Ness/Battistini Speed-Hole Grips And Pegs - Holey Moley

1. Here's the Battistini Hand Grips (A), Footpegs (B) and Shifter Peg (C), They are offered in chrome, black anodized, or satin finish with either round or oval holes-ours are round. The complete set goes for $262.40.

2. The grips will fit 1-inch O.D. bars. Unlike most grips, which call for a plastic sleeve on the right side of the bars for smooth throttle action, the throttle side of these grips slip right over the bar. To keep the throttle from binding up, the throttle side utilizes a slick roller bearing setup.

3. We started on the throttle side by loosening the throttle cable and the control housing so we could remove the stock grip.

4. In photo #2 you should have noticed there were two red rubber inserts. They are different sizes; you only need to use the one that best fits inside the end of your bars. The insert has a keeper mounted in it on one side to prevent the nut from sliding through.

5. The nut end of the insert was slid into the bar first. The insert was pushed in so that it was flush with the end of the bar. The washer was then slipped onto the cap screw and slid into the insert, and threaded into the nut. As the screw is tightened it pulls on the nut, forcing the rubber insert to expand against the inside of the bar, thus securing it in place.

6. Here is a look inside the throttle side grip. At the end of the grip you can see the bearing mounted inside. When the grip is slipped onto the bar, the head of the cap screw fits into the middle of the bearing and the washer rests flat against the bearing. This setup will allow the bearing to rotate freely against the face of the washer, giving you smooth throttle.

7. The grip was then slid in place, the throttle cables installed, and the switch housing was tightened down. The other side was much easier as all we had to do was remove the old grip and slide on the new chrome grip and secure it with the provided set screw.

8. Installing the footpegs and shifter peg was really easy. All we had to do was remove the bolt holding the peg in place and pull the stock footpeg.

9. The new peg was then bolted in place. The shifter peg was unscrewed from the shift lever, then with some threadlocker on the threads of the new shifter peg. It was then secured into position.

10 & 11. Here you can see the drilled gusset we were talking about on the bars. The new speed-hole pegs and grips match pretty well, and it took less than an hour to make the swap from stock rubber to new chrome.

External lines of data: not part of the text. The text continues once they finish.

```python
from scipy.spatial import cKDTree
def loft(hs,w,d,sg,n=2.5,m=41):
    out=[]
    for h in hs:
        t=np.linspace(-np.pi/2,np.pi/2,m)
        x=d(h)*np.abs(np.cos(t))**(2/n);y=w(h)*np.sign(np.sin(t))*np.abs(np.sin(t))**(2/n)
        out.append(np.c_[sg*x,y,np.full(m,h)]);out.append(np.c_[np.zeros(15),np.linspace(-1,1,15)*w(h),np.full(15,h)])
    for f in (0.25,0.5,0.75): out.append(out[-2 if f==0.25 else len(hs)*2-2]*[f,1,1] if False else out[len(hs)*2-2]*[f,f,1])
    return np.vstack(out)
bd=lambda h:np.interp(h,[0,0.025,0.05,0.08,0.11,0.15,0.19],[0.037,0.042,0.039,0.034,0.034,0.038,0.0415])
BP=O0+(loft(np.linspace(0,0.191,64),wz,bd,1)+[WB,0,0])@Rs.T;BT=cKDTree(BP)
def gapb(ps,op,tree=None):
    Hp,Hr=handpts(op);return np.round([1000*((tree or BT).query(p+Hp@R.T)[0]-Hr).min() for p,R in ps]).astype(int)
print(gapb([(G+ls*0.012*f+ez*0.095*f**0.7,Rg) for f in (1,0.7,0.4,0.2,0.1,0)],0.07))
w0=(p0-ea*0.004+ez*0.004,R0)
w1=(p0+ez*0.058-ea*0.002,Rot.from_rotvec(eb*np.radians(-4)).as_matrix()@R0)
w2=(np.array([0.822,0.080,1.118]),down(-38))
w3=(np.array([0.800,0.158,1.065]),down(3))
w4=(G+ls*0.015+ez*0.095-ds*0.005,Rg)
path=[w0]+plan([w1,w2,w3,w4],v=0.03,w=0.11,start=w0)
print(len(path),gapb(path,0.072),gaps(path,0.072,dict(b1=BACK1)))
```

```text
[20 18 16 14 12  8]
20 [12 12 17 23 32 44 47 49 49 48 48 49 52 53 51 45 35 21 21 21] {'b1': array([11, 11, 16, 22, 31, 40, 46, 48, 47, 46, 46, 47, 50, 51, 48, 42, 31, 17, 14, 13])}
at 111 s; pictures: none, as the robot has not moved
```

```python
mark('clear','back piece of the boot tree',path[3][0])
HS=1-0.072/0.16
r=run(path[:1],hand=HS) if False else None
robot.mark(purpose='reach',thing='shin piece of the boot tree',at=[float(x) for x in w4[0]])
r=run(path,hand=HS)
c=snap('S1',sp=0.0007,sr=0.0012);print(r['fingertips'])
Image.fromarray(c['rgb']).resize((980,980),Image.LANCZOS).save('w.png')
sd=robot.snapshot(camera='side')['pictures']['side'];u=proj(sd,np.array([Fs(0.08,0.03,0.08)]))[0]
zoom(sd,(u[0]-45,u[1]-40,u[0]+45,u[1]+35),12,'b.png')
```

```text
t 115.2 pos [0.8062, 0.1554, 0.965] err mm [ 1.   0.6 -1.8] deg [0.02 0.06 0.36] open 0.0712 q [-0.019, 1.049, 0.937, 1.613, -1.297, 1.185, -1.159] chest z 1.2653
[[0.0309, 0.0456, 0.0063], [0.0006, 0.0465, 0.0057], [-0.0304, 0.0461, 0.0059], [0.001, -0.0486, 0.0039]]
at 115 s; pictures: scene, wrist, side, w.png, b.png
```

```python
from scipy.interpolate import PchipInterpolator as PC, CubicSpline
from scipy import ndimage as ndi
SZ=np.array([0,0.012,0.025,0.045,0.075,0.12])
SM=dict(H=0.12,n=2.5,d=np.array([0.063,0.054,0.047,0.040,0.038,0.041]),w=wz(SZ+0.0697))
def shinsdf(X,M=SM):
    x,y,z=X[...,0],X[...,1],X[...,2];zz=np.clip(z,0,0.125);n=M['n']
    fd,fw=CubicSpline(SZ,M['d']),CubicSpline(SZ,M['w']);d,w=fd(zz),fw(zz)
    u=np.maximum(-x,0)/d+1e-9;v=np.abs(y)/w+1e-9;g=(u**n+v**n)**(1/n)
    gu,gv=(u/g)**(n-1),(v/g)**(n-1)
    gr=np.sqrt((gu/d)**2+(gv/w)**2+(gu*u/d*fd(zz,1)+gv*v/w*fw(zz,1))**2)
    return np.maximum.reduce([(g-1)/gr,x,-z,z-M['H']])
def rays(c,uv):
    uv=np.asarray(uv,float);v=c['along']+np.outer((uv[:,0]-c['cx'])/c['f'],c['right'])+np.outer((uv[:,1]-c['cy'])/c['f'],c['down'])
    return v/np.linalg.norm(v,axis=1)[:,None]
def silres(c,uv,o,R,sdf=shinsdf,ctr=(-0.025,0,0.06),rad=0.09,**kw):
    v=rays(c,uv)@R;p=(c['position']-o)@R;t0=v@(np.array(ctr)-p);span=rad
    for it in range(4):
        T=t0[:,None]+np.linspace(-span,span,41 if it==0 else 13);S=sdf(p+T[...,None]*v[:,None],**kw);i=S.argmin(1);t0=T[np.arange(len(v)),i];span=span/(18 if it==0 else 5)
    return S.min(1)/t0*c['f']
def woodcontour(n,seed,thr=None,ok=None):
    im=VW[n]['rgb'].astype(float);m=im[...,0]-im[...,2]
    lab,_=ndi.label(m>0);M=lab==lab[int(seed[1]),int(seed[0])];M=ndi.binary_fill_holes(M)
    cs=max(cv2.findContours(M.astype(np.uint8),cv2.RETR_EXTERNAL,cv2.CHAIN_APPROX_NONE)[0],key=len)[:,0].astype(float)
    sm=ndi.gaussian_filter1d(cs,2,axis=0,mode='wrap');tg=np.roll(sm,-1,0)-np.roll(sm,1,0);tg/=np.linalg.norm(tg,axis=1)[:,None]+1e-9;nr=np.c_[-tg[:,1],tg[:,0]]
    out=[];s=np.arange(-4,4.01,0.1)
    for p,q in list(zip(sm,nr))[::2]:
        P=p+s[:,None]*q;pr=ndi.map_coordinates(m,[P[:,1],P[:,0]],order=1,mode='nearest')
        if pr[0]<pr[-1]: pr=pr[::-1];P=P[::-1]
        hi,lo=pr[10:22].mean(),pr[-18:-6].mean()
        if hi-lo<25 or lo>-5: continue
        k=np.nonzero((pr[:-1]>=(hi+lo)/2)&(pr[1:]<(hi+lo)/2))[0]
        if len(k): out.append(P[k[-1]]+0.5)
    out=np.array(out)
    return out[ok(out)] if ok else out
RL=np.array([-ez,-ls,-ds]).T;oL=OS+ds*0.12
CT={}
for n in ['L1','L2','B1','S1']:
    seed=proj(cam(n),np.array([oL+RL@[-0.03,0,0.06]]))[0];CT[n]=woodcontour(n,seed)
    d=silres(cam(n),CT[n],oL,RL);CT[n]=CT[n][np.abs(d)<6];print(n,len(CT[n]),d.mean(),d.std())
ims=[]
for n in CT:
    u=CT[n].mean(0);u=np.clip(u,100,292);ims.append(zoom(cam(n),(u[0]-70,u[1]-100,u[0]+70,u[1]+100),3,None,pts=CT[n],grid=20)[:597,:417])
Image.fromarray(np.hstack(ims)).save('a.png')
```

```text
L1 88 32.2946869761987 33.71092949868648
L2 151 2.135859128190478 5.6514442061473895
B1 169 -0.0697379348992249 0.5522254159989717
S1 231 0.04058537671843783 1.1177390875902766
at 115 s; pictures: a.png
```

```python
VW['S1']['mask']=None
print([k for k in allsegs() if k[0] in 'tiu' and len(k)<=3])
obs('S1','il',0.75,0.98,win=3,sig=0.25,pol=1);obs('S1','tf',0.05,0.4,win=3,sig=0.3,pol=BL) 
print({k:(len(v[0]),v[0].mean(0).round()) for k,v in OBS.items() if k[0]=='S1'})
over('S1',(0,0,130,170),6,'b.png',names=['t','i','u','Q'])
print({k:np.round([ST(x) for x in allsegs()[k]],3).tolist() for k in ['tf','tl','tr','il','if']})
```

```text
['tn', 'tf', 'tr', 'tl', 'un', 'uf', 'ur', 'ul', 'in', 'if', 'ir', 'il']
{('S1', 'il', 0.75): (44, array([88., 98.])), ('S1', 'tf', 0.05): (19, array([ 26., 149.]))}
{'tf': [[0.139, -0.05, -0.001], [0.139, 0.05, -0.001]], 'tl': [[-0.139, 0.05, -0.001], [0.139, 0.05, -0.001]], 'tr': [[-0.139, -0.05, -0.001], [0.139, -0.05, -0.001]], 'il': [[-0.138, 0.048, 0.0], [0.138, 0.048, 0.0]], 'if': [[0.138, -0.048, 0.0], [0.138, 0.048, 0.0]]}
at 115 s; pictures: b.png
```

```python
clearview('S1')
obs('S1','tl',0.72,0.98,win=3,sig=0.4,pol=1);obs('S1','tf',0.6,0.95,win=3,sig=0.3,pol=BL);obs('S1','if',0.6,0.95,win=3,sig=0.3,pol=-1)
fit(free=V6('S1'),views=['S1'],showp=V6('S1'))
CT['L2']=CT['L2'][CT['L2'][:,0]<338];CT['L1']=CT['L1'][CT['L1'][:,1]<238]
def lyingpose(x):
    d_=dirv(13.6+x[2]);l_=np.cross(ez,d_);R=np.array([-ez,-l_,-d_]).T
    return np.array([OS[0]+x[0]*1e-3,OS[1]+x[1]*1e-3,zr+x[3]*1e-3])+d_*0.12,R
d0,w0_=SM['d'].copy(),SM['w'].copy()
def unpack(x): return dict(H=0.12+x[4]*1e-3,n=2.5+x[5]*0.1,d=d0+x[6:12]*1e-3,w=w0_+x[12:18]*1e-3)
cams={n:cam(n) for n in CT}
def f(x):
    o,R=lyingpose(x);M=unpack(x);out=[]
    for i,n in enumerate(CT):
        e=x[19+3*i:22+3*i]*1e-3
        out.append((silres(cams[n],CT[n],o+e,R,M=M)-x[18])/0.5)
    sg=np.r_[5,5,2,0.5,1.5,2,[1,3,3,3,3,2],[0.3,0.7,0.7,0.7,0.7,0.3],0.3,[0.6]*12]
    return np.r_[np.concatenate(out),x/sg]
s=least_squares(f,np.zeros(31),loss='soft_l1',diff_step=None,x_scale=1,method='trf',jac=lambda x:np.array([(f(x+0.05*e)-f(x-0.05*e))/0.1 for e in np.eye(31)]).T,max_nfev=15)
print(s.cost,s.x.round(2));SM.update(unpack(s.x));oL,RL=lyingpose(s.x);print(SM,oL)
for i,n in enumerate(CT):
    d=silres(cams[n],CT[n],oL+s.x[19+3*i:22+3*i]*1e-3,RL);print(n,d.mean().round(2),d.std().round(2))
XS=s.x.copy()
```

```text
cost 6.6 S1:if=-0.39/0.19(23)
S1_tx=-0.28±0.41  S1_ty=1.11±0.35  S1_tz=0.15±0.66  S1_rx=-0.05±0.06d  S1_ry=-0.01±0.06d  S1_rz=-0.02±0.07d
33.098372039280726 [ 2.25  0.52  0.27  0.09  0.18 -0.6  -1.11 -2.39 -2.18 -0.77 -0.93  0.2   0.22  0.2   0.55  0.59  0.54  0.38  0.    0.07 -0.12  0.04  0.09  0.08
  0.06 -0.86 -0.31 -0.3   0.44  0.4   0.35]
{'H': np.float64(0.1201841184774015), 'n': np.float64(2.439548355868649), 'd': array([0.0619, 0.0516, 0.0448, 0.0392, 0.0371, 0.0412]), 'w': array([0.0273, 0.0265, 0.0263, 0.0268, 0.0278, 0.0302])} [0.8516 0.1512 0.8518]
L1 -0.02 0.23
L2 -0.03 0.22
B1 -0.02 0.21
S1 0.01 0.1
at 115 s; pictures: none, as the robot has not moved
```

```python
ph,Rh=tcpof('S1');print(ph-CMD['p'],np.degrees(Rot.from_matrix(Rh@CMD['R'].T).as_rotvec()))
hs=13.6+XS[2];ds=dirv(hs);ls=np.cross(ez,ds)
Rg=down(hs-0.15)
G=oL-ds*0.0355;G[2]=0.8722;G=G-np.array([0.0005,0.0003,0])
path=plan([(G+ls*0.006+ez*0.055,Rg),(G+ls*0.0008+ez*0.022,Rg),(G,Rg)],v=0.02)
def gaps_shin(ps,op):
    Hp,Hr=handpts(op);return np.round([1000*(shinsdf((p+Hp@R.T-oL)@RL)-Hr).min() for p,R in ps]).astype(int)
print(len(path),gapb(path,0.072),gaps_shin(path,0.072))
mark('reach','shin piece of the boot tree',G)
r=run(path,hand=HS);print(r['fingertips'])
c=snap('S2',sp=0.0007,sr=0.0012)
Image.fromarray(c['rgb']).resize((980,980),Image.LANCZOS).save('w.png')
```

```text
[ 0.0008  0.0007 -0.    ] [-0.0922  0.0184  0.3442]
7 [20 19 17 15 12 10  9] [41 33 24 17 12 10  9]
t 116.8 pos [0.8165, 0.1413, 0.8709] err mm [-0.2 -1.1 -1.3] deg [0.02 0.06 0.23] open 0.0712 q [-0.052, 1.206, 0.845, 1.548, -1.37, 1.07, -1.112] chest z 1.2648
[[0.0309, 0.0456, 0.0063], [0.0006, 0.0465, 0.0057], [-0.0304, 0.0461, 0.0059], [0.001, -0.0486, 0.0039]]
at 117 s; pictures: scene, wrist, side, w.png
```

A few issues back we installed a set of Knuckle Bars from Todd's Cycles on our '96 Softail Springer project bike. And while we weren't going for a specific theme or style for the bike, when we were looking over our current cover bike we quickly picked up on the speed-hole theme and especially noticed the grips and pegs from Battistini available through Arlen Ness, and thought they would look good with the drilled gussets on the bars.

Many years ago, the drilled or speed-hole design came about more out of necessity rather than style. In the never-ending quest for speed, once every unnecessary part was stripped off the bike, racers looked to lighten the load by removing as much metal material as mechanically possible and still make a safe pass down the strip. This could be done in a number of ways, one of which was to just drill holes wherever you could. From that point, like many themes, it became more of a style or look and less of an actual performance enhancement. Even though we don't plan on running this Springer down the drag strip, we do like the look of the speed-hole theme.